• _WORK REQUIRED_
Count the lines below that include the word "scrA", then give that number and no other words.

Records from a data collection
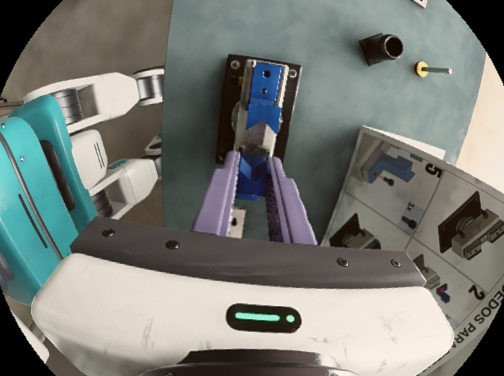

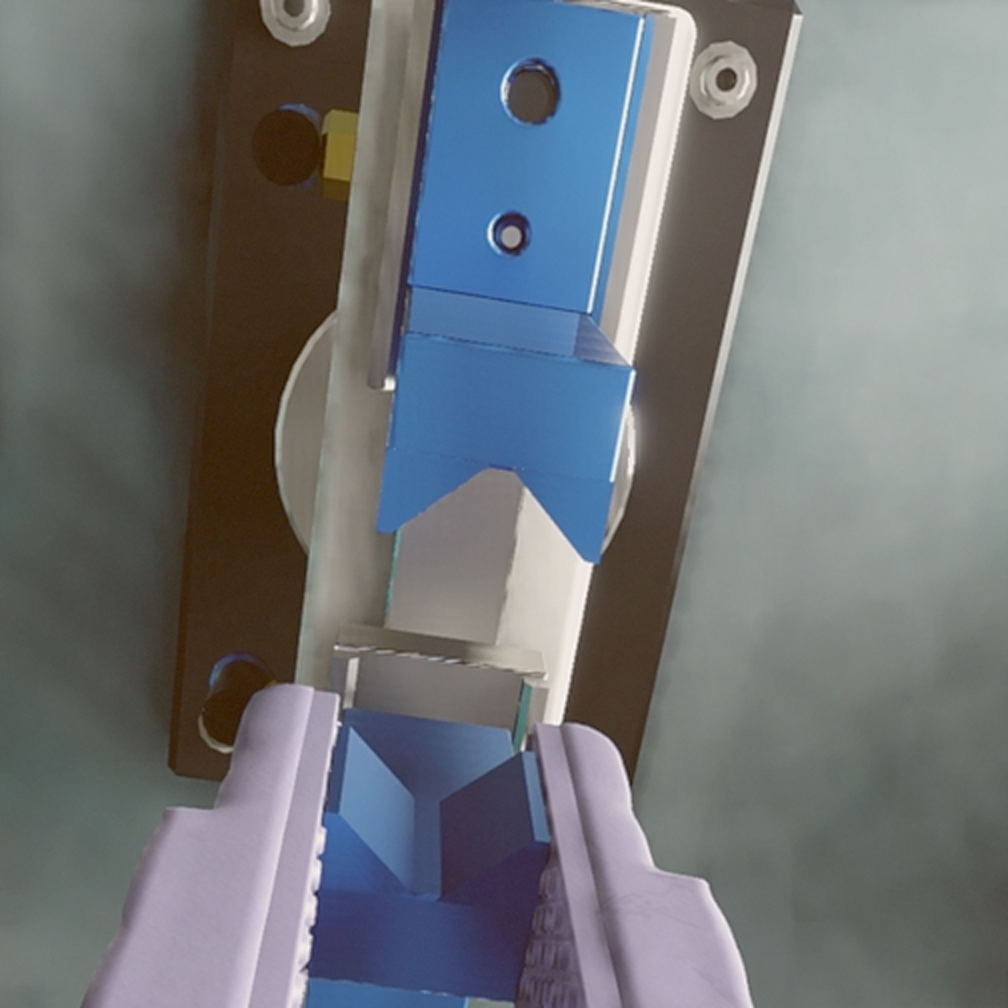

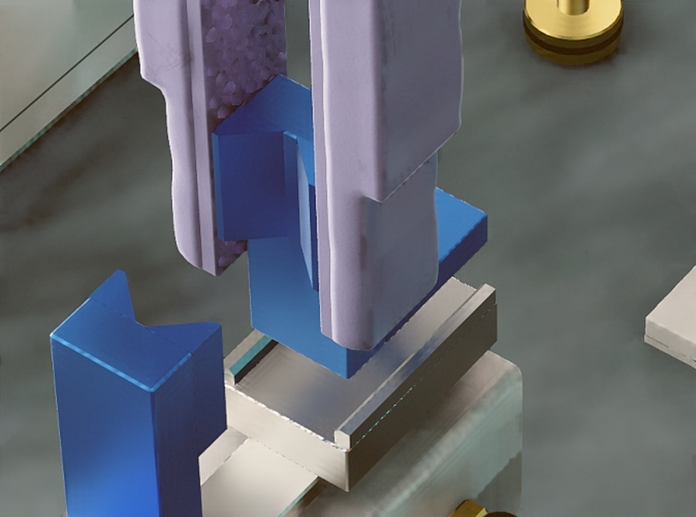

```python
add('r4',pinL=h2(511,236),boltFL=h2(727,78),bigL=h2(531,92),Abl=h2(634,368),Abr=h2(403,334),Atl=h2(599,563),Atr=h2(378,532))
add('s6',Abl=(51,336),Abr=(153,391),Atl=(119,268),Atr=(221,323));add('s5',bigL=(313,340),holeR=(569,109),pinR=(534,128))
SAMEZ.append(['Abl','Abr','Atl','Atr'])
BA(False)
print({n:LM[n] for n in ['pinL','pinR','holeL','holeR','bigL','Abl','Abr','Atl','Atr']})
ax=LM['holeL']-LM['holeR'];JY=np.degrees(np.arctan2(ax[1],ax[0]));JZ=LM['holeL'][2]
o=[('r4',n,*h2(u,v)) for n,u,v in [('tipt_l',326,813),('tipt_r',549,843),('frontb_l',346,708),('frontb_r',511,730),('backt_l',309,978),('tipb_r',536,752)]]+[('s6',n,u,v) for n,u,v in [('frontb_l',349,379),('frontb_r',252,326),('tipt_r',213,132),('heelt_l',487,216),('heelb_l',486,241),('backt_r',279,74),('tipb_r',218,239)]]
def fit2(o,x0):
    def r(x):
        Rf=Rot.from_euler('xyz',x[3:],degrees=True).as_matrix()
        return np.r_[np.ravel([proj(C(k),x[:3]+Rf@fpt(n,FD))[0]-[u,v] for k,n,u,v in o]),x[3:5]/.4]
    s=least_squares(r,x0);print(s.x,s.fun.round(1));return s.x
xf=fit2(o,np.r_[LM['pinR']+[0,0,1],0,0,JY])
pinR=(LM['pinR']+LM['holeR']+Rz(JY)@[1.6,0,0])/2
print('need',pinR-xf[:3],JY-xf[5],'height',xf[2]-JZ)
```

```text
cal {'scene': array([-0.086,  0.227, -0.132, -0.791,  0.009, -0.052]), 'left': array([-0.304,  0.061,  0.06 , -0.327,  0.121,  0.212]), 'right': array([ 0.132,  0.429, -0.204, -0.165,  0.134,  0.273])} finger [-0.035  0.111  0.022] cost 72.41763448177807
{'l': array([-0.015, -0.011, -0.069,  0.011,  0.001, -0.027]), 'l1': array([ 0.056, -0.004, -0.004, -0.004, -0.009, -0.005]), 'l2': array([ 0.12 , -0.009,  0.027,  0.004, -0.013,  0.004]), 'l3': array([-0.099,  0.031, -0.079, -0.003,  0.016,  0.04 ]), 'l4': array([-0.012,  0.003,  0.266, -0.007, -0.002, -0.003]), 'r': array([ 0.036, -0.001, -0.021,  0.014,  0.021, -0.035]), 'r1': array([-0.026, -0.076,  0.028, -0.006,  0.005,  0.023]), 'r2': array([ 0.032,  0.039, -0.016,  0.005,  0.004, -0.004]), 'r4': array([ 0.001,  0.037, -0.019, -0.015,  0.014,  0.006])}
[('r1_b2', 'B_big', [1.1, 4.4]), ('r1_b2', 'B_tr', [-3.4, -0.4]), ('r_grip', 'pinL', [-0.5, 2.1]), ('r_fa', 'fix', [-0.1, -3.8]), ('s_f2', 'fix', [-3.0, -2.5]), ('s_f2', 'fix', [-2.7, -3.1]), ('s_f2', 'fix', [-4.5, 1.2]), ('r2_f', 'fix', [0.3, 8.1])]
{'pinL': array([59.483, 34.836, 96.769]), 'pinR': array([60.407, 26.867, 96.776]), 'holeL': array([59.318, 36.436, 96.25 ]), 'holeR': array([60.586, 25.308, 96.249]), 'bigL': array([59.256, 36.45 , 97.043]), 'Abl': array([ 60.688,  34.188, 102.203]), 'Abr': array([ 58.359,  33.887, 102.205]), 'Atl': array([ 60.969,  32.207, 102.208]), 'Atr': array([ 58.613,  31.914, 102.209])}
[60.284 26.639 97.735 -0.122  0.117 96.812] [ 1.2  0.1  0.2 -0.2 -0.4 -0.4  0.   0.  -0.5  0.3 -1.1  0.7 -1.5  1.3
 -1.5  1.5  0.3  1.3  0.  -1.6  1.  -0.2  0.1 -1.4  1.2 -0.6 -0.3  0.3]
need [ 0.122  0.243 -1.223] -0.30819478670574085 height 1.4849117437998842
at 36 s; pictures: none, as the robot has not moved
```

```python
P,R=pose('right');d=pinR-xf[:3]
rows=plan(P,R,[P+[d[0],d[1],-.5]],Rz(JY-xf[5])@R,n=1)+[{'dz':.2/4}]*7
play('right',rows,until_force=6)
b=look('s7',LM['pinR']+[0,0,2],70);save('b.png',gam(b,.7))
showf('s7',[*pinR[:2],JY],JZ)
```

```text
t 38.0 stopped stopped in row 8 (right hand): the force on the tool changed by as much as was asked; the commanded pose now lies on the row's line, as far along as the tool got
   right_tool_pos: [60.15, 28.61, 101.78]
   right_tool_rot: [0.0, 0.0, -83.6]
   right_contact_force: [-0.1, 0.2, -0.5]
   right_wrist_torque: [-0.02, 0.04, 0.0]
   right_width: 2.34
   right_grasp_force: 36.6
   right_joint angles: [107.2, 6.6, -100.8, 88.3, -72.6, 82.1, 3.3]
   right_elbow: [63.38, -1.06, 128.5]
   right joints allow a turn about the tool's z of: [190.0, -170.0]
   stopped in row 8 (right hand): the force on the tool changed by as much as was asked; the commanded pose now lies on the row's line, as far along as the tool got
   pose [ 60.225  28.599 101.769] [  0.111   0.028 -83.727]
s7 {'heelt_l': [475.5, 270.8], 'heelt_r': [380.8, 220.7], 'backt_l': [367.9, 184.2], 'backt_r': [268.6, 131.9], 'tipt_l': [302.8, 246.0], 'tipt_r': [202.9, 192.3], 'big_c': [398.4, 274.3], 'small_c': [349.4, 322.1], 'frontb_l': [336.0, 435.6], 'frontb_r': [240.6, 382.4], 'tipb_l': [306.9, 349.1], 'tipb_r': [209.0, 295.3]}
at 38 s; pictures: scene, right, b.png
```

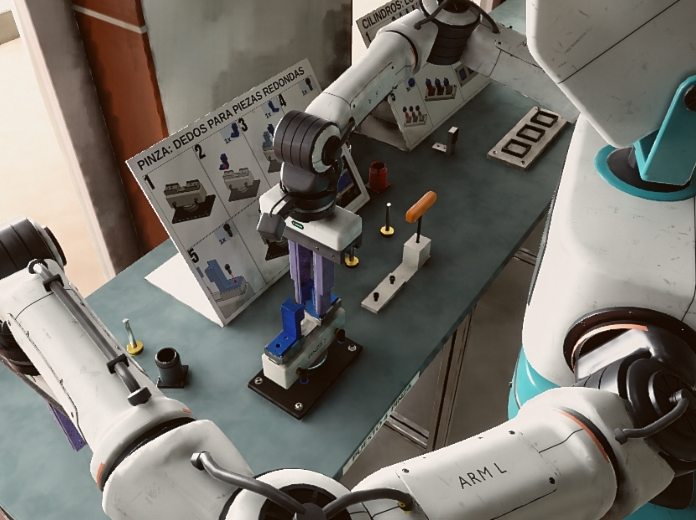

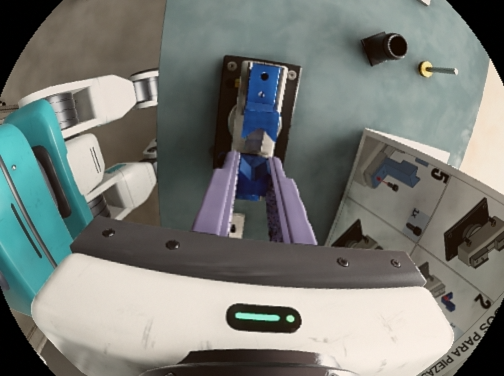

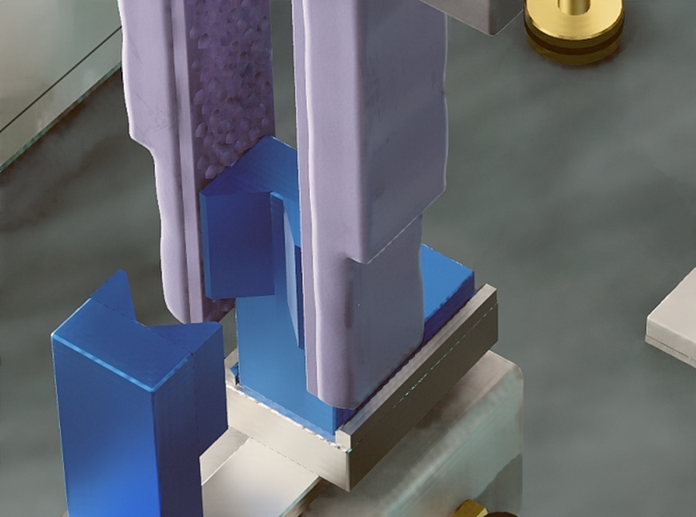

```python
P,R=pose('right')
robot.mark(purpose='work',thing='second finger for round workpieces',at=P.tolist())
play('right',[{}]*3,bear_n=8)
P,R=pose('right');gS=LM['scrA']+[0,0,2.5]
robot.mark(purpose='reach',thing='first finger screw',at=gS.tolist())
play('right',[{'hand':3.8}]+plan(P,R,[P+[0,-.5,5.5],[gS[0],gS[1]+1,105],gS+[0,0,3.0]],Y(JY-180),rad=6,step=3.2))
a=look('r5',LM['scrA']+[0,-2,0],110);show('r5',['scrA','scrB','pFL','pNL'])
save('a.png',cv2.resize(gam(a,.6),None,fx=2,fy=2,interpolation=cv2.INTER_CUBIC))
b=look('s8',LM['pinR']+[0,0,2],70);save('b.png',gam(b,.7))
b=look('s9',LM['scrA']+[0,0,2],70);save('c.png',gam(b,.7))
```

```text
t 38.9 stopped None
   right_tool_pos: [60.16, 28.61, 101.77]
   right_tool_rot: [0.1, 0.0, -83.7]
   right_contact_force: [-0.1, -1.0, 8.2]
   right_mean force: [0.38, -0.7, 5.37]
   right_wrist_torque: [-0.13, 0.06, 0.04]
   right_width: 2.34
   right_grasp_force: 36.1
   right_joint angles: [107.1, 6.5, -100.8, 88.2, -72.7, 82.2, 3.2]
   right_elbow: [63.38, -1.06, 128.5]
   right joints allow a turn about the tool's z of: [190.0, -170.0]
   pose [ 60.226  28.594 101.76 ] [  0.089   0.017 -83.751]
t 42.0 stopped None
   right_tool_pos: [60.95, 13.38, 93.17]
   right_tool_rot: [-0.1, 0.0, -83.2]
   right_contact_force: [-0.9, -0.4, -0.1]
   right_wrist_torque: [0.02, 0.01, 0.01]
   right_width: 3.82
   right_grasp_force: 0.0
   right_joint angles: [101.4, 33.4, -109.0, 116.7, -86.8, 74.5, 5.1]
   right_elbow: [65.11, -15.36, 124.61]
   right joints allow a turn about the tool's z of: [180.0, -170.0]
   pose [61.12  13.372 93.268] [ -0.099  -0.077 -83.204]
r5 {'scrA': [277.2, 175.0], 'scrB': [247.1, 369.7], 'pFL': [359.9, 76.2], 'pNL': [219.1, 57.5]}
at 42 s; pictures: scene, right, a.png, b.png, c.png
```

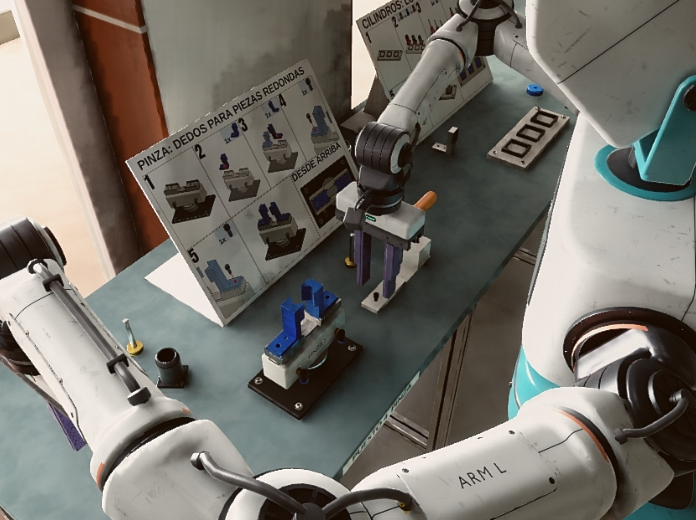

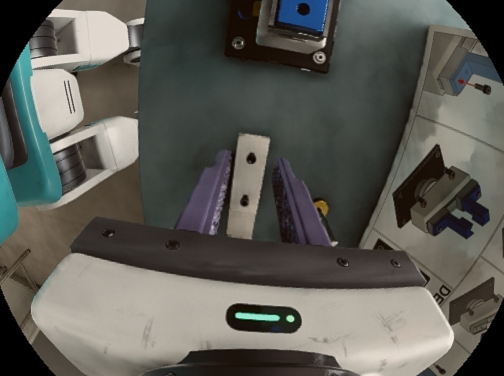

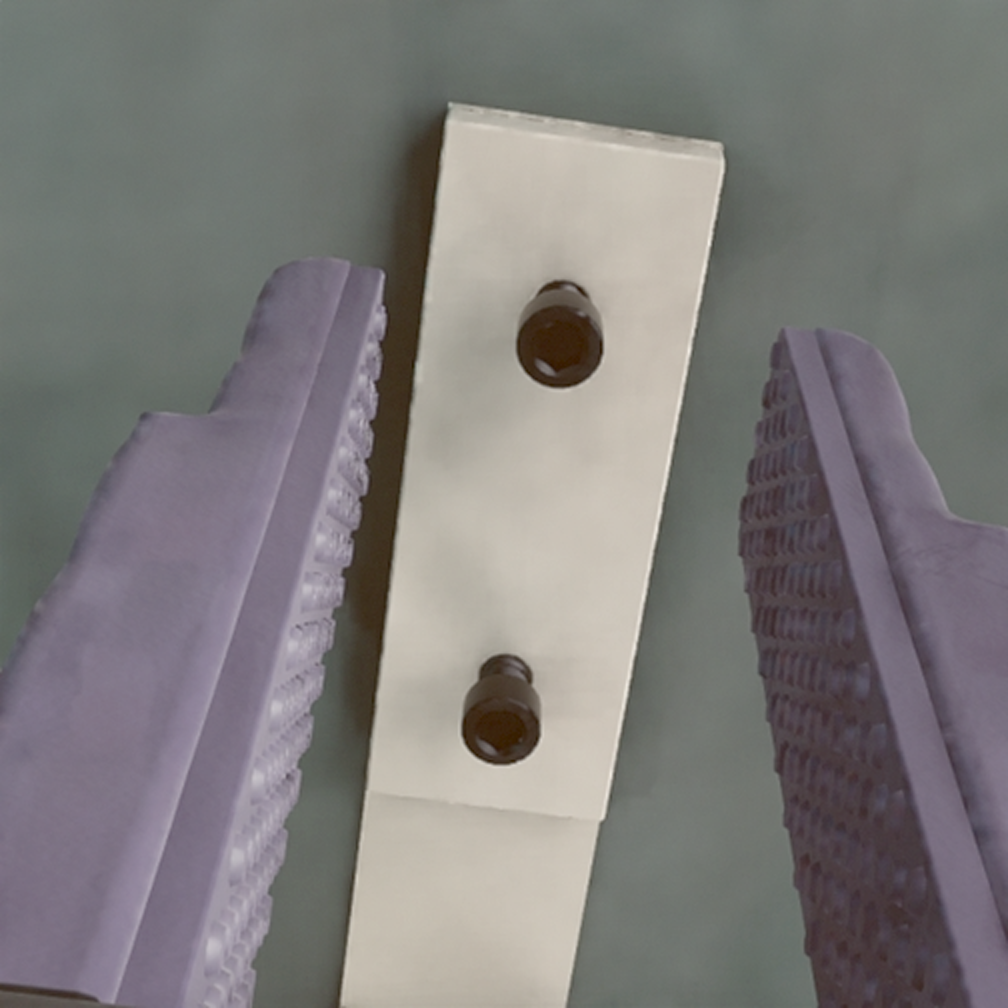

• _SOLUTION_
4